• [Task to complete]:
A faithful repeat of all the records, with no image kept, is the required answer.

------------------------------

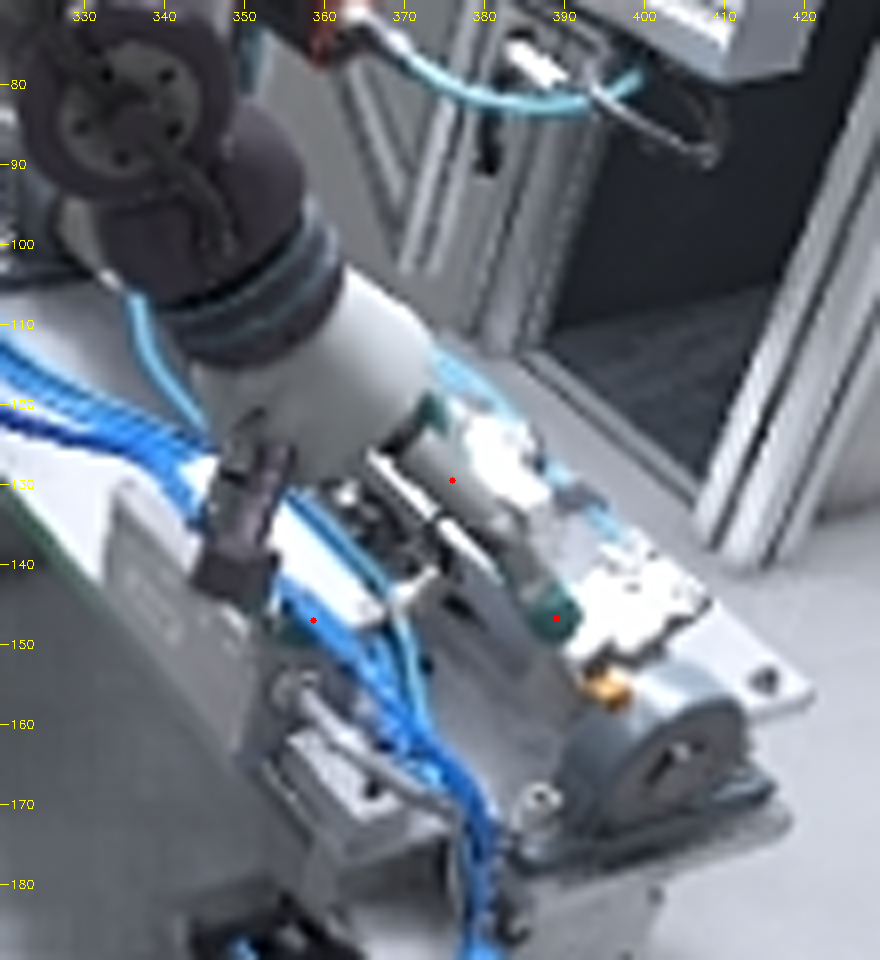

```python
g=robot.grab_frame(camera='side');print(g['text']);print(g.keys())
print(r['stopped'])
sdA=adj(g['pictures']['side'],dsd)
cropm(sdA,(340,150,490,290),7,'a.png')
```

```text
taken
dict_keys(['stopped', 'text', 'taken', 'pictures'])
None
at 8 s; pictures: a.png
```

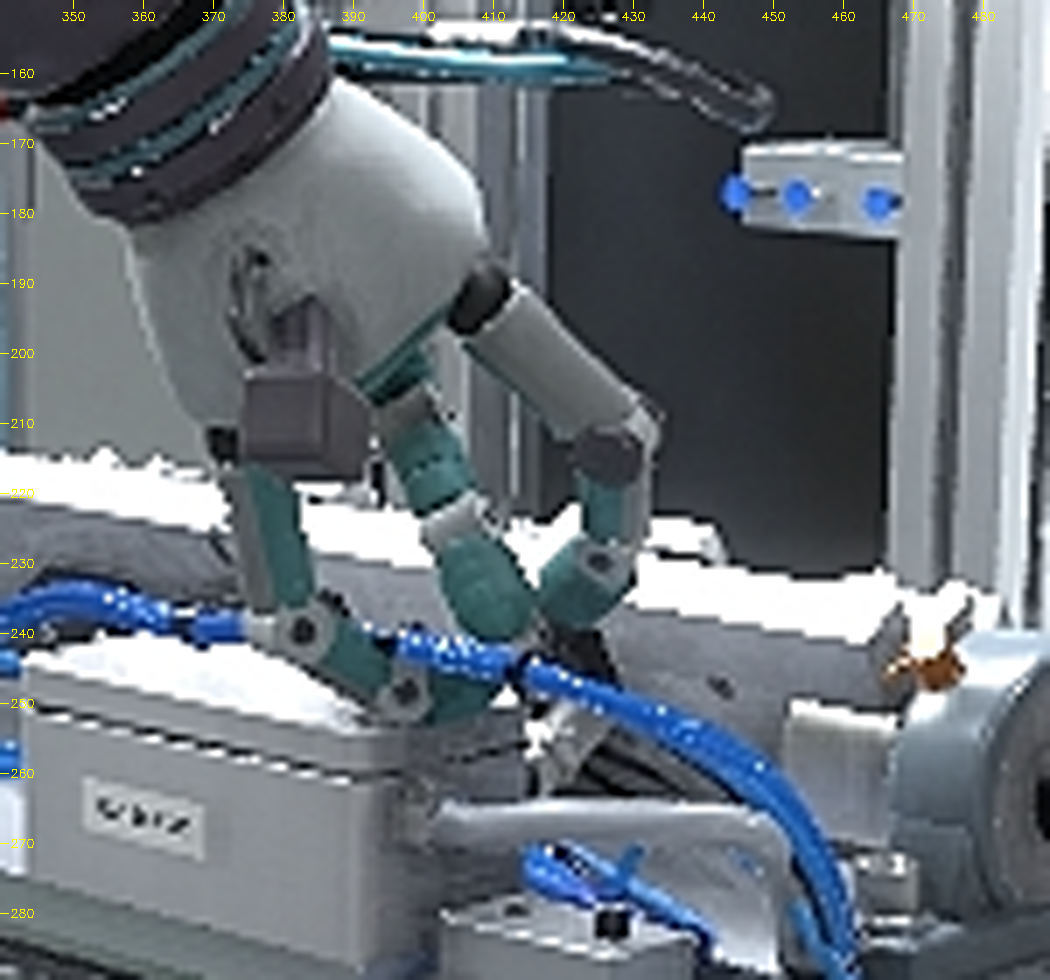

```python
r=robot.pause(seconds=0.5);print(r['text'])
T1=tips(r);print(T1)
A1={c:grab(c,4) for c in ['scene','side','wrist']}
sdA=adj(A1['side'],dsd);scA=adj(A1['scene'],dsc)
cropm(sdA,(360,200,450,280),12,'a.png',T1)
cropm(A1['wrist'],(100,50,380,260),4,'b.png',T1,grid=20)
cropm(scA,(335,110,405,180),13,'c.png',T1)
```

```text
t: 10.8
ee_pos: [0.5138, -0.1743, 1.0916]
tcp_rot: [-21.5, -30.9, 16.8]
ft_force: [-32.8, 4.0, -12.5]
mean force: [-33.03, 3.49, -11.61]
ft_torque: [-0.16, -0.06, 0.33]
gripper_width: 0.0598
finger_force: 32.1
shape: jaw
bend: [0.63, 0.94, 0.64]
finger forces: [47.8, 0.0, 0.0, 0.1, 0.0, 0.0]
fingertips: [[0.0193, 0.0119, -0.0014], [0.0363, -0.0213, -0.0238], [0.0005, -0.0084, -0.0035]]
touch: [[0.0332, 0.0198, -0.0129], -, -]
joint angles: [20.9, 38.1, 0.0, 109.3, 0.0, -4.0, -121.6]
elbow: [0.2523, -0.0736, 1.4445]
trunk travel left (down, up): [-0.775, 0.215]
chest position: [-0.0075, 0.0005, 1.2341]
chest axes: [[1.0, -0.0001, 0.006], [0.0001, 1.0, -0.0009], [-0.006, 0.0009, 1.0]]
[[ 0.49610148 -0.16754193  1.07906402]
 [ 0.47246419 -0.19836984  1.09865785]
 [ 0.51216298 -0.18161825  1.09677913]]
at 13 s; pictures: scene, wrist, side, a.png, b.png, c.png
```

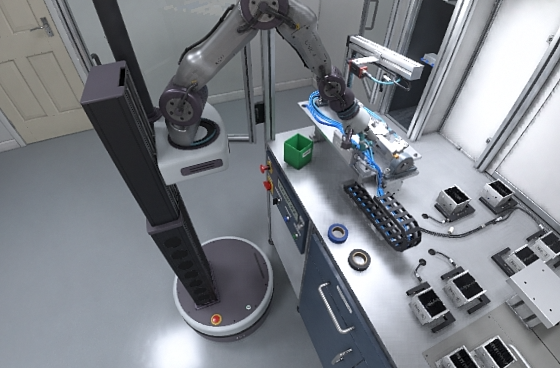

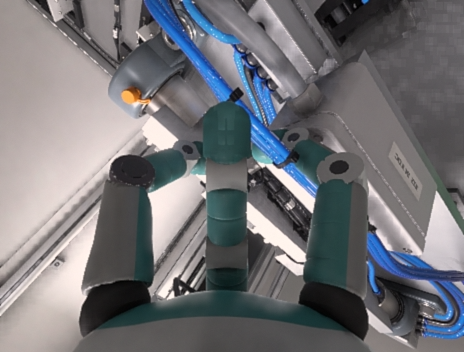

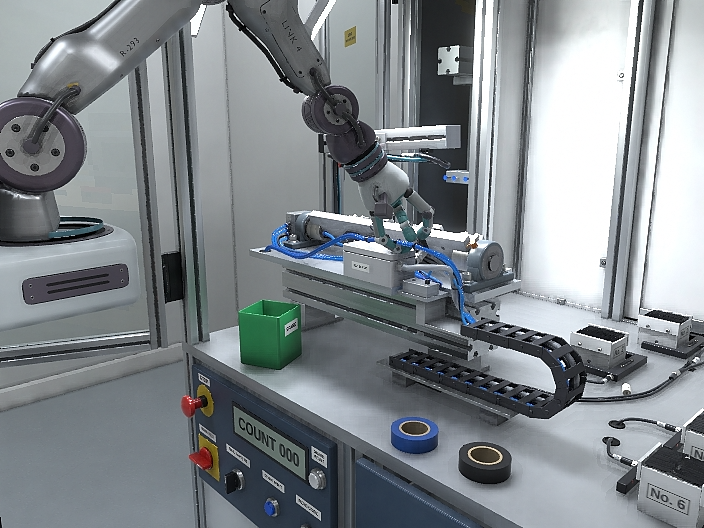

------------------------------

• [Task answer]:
```python
g=robot.grab_frame(camera='side');print(g['text']);print(g.keys())
print(r['stopped'])
sdA=adj(g['pictures']['side'],dsd)
cropm(sdA,(340,150,490,290),7,'a.png')
```

```text
taken
dict_keys(['stopped', 'text', 'taken', 'pictures'])
None
at 8 s; pictures: a.png
```


```python
r=robot.pause(seconds=0.5);print(r['text'])
T1=tips(r);print(T1)
A1={c:grab(c,4) for c in ['scene','side','wrist']}
sdA=adj(A1['side'],dsd);scA=adj(A1['scene'],dsc)
cropm(sdA,(360,200,450,280),12,'a.png',T1)
cropm(A1['wrist'],(100,50,380,260),4,'b.png',T1,grid=20)
cropm(scA,(335,110,405,180),13,'c.png',T1)
```

```text
t: 10.8
ee_pos: [0.5138, -0.1743, 1.0916]
tcp_rot: [-21.5, -30.9, 16.8]
ft_force: [-32.8, 4.0, -12.5]
mean force: [-33.03, 3.49, -11.61]
ft_torque: [-0.16, -0.06, 0.33]
gripper_width: 0.0598
finger_force: 32.1
shape: jaw
bend: [0.63, 0.94, 0.64]
finger forces: [47.8, 0.0, 0.0, 0.1, 0.0, 0.0]
fingertips: [[0.0193, 0.0119, -0.0014], [0.0363, -0.0213, -0.0238], [0.0005, -0.0084, -0.0035]]
touch: [[0.0332, 0.0198, -0.0129], -, -]
joint angles: [20.9, 38.1, 0.0, 109.3, 0.0, -4.0, -121.6]
elbow: [0.2523, -0.0736, 1.4445]
trunk travel left (down, up): [-0.775, 0.215]
chest position: [-0.0075, 0.0005, 1.2341]
chest axes: [[1.0, -0.0001, 0.006], [0.0001, 1.0, -0.0009], [-0.006, 0.0009, 1.0]]
[[ 0.49610148 -0.16754193  1.07906402]
 [ 0.47246419 -0.19836984  1.09865785]
 [ 0.51216298 -0.18161825  1.09677913]]
at 13 s; pictures: scene, wrist, side, a.png, b.png, c.png
```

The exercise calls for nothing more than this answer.